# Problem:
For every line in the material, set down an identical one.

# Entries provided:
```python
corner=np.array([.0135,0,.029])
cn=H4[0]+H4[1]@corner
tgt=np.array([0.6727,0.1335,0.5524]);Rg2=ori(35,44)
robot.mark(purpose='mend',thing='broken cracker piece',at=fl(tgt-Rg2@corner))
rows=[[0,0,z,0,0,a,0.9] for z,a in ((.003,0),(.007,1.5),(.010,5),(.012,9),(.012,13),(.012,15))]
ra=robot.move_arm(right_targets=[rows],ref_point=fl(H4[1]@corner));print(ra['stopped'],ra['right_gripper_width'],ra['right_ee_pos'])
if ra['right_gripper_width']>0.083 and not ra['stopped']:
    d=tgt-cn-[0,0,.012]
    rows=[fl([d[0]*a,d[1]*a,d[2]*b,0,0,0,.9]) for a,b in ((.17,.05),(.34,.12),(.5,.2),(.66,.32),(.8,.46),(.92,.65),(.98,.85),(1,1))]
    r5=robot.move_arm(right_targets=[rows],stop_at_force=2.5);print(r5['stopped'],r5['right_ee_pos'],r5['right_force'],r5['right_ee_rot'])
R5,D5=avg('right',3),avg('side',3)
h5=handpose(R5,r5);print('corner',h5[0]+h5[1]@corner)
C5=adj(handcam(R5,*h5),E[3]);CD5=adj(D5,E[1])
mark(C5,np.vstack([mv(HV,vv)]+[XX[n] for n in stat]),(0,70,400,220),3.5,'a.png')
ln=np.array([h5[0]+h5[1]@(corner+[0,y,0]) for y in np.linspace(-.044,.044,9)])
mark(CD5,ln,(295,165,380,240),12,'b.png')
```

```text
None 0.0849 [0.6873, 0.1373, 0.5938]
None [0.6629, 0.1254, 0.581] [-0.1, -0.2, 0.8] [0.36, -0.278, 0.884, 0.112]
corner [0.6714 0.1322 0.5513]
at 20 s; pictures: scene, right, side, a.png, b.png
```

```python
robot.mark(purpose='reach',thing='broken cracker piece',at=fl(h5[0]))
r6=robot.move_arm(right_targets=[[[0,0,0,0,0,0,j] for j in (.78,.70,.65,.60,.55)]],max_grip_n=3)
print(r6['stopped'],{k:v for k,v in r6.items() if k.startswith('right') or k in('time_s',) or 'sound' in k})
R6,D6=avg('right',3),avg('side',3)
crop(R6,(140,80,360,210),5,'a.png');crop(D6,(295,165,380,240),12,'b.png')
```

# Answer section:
```python
corner=np.array([.0135,0,.029])
cn=H4[0]+H4[1]@corner
tgt=np.array([0.6727,0.1335,0.5524]);Rg2=ori(35,44)
robot.mark(purpose='mend',thing='broken cracker piece',at=fl(tgt-Rg2@corner))
rows=[[0,0,z,0,0,a,0.9] for z,a in ((.003,0),(.007,1.5),(.010,5),(.012,9),(.012,13),(.012,15))]
ra=robot.move_arm(right_targets=[rows],ref_point=fl(H4[1]@corner));print(ra['stopped'],ra['right_gripper_width'],ra['right_ee_pos'])
if ra['right_gripper_width']>0.083 and not ra['stopped']:
    d=tgt-cn-[0,0,.012]
    rows=[fl([d[0]*a,d[1]*a,d[2]*b,0,0,0,.9]) for a,b in ((.17,.05),(.34,.12),(.5,.2),(.66,.32),(.8,.46),(.92,.65),(.98,.85),(1,1))]
    r5=robot.move_arm(right_targets=[rows],stop_at_force=2.5);print(r5['stopped'],r5['right_ee_pos'],r5['right_force'],r5['right_ee_rot'])
R5,D5=avg('right',3),avg('side',3)
h5=handpose(R5,r5);print('corner',h5[0]+h5[1]@corner)
C5=adj(handcam(R5,*h5),E[3]);CD5=adj(D5,E[1])
mark(C5,np.vstack([mv(HV,vv)]+[XX[n] for n in stat]),(0,70,400,220),3.5,'a.png')
ln=np.array([h5[0]+h5[1]@(corner+[0,y,0]) for y in np.linspace(-.044,.044,9)])
mark(CD5,ln,(295,165,380,240),12,'b.png')
```

```text
None 0.0849 [0.6873, 0.1373, 0.5938]
None [0.6629, 0.1254, 0.581] [-0.1, -0.2, 0.8] [0.36, -0.278, 0.884, 0.112]
corner [0.6714 0.1322 0.5513]
at 20 s; pictures: scene, right, side, a.png, b.png
```

```python
robot.mark(purpose='reach',thing='broken cracker piece',at=fl(h5[0]))
r6=robot.move_arm(right_targets=[[[0,0,0,0,0,0,j] for j in (.78,.70,.65,.60,.55)]],max_grip_n=3)
print(r6['stopped'],{k:v for k,v in r6.items() if k.startswith('right') or k in('time_s',) or 'sound' in k})
R6,D6=avg('right',3),avg('side',3)
crop(R6,(140,80,360,210),5,'a.png');crop(D6,(295,165,380,240),12,'b.png')
```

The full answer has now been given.